The U.S. Treasury’s sale of $35 billion in five-year notes turned into additional issuance of seven-year notes sold in 2011, the first so-called unscheduled reopening of a security since 2004.
With the five-year yielding 1.624 percent at yesterday’s sale, the notes were assigned a 1.5 percent coupon, matching the interest payout on the seven-year security issued in August 2011 with the same 2018 maturity date.

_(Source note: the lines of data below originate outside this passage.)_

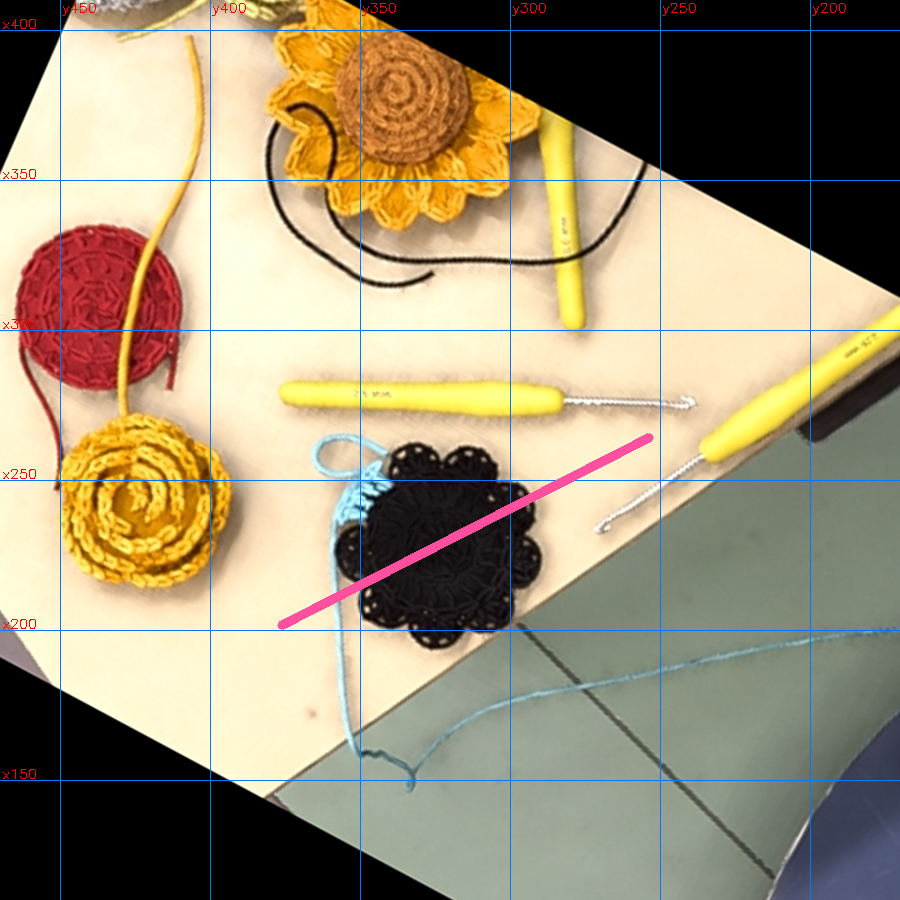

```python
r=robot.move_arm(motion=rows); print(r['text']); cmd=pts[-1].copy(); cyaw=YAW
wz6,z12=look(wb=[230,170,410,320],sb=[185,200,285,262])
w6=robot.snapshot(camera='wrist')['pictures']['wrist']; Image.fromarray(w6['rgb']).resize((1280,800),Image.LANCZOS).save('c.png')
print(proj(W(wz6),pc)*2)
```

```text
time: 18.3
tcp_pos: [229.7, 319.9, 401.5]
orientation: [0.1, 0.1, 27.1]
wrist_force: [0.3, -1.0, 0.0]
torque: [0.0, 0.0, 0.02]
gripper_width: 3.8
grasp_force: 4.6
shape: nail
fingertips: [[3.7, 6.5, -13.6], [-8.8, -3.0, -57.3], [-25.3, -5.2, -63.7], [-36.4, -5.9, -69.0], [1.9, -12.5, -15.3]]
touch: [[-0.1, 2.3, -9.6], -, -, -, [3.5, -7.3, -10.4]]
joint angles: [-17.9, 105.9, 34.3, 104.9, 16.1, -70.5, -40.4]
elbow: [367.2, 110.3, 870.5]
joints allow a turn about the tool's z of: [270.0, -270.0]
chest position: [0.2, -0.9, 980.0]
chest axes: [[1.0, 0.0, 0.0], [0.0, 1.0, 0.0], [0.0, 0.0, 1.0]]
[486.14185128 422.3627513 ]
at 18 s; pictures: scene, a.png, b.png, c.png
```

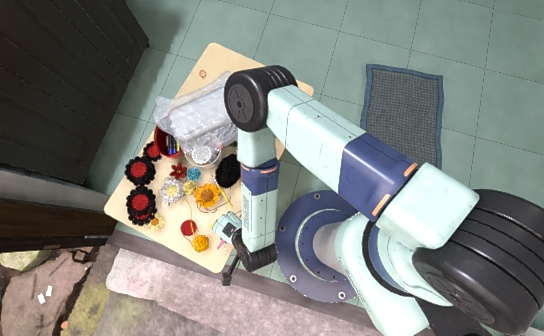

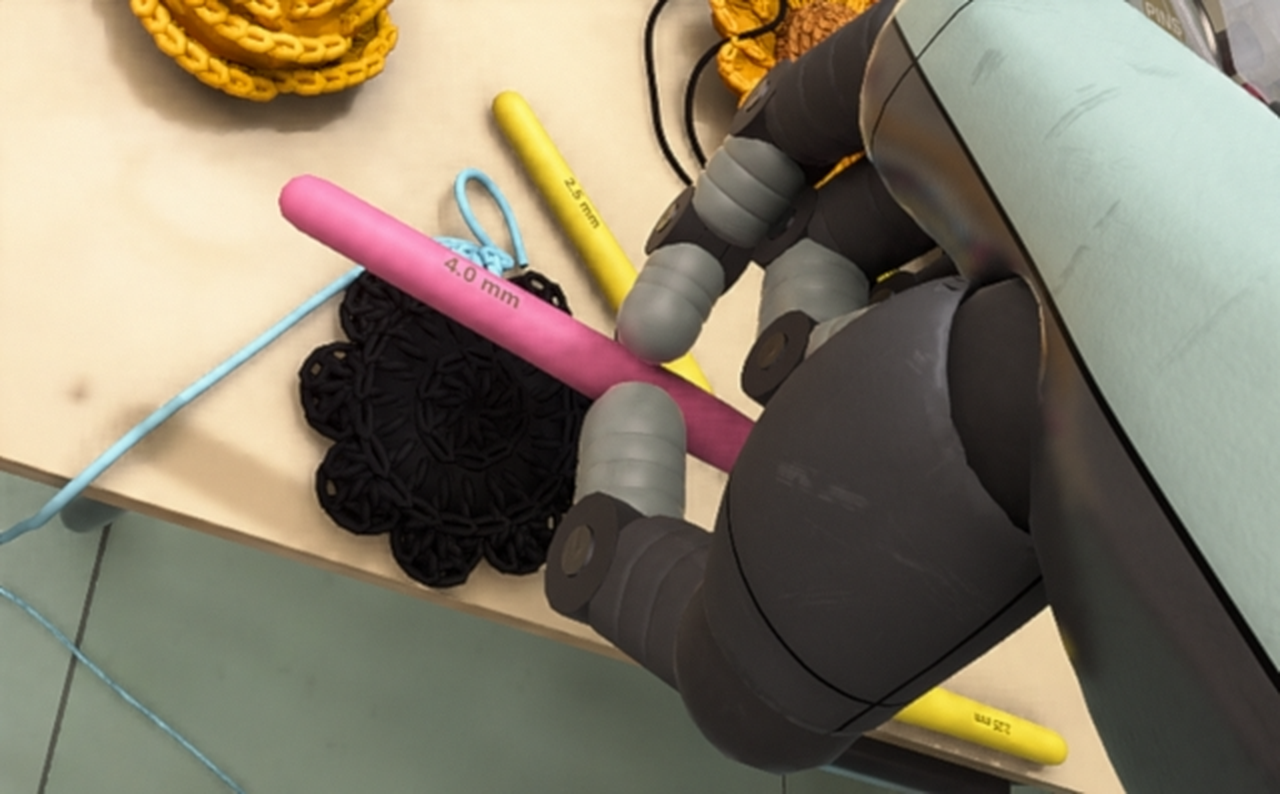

The debt sold yesterday will be classified as a five-year note, according to the Treasury Department.
“It was an interesting occurrence, but the issue will just trade like an old seven-year note,” said Gabriel Mann, a U.S. government-bond strategist at Royal Bank of Scotland Group Plc’s RBS Securities unit in Stamford, Connecticut, one of 21 primary dealers obligated to bid at the auctions. “There is minimal risk of thin liquidity in the issue.”
The Federal Reserve, through its bond-buying program, holds $14 billion, or 47 percent, of $29 billion outstanding of the seven-year debt, which would ensure no lack of supply for investors seeking to borrow the security to sell it in a short transaction, Mann said. A short position is a bet a security’s price will fall.
Treasury said the notes will have the same CUSIP number as seven-year notes sold in August 2011 that carry a 1.5 percent coupon and have about five years of remaining maturity.
“Accidental reopenings are very rare, and can be somewhat disruptive, but today’s shouldn’t be a big deal,” said Ted Wieseman, an economist at Morgan Stanley in New York. “The impact will be a slightly lower financing liquidity premium, if anything.”
Treasuries fell for the first time in five days yesterday after the five-year notes drew the least demand in four years.
The current five-year yield rose six basis points, or 0.06 percentage point, to 1.58 percent in New York, after dropping 16 basis points during the previous three days, according to Bloomberg Bond Trader prices. The 1.375 percent note maturing in July 2018 fell 8/32, or $2.50 per $1,000 face value, to 99 1/32. The 10-year yield added six basis points to 2.77 percent.
The bid-to-cover ratio, which gauges demand by comparing total bids with the amount of securities offered, was 2.38, the lowest since July 2009 and compared with an average of 2.74 for the past 10 sales. The notes drew a yield of 1.624 percent, compared with a forecast of 1.618 percent in a Bloomberg News survey of eight of the Fed primary dealers.
Indirect bidders at the auction, an investor class that includes foreign central banks, purchased 40.3 percent of the notes, compared with an average of 44.2 percent for the past 10 sales.
Direct bidders, non-primary-dealer investors that place their bids directly with the Treasury, purchased 12.7 percent of the notes at the sale, compared with an average of 15.9 percent for the past 10 auctions.
“These yields were not as attractive, given some general optimism about the recovery and the broader risk of tapering next month,” said Ian Lyngen, a government-bond strategist at CRT Capital Group LLC in Stamford, Connecticut.
Five-year notes have lost 2.6 percent this year, versus a loss of 3.1 percent for Treasuries overall, according to Bank of America Merrill Lynch indexes. The five-year securities returned 2.3 percent in 2012, while Treasuries overall rose 2.2 percent.
Yesterday’s offering was the second of three note auctions this week totaling $98 billion. The government sold $34 billion in two-year debt the prior day at a yield of 0.386 percent, and will sell $29 billion in seven-year securities tomorrow.
The sales this week will raise $38.1 billion of new cash, as maturing securities held by the public total $59.9 billion, according to the Treasury.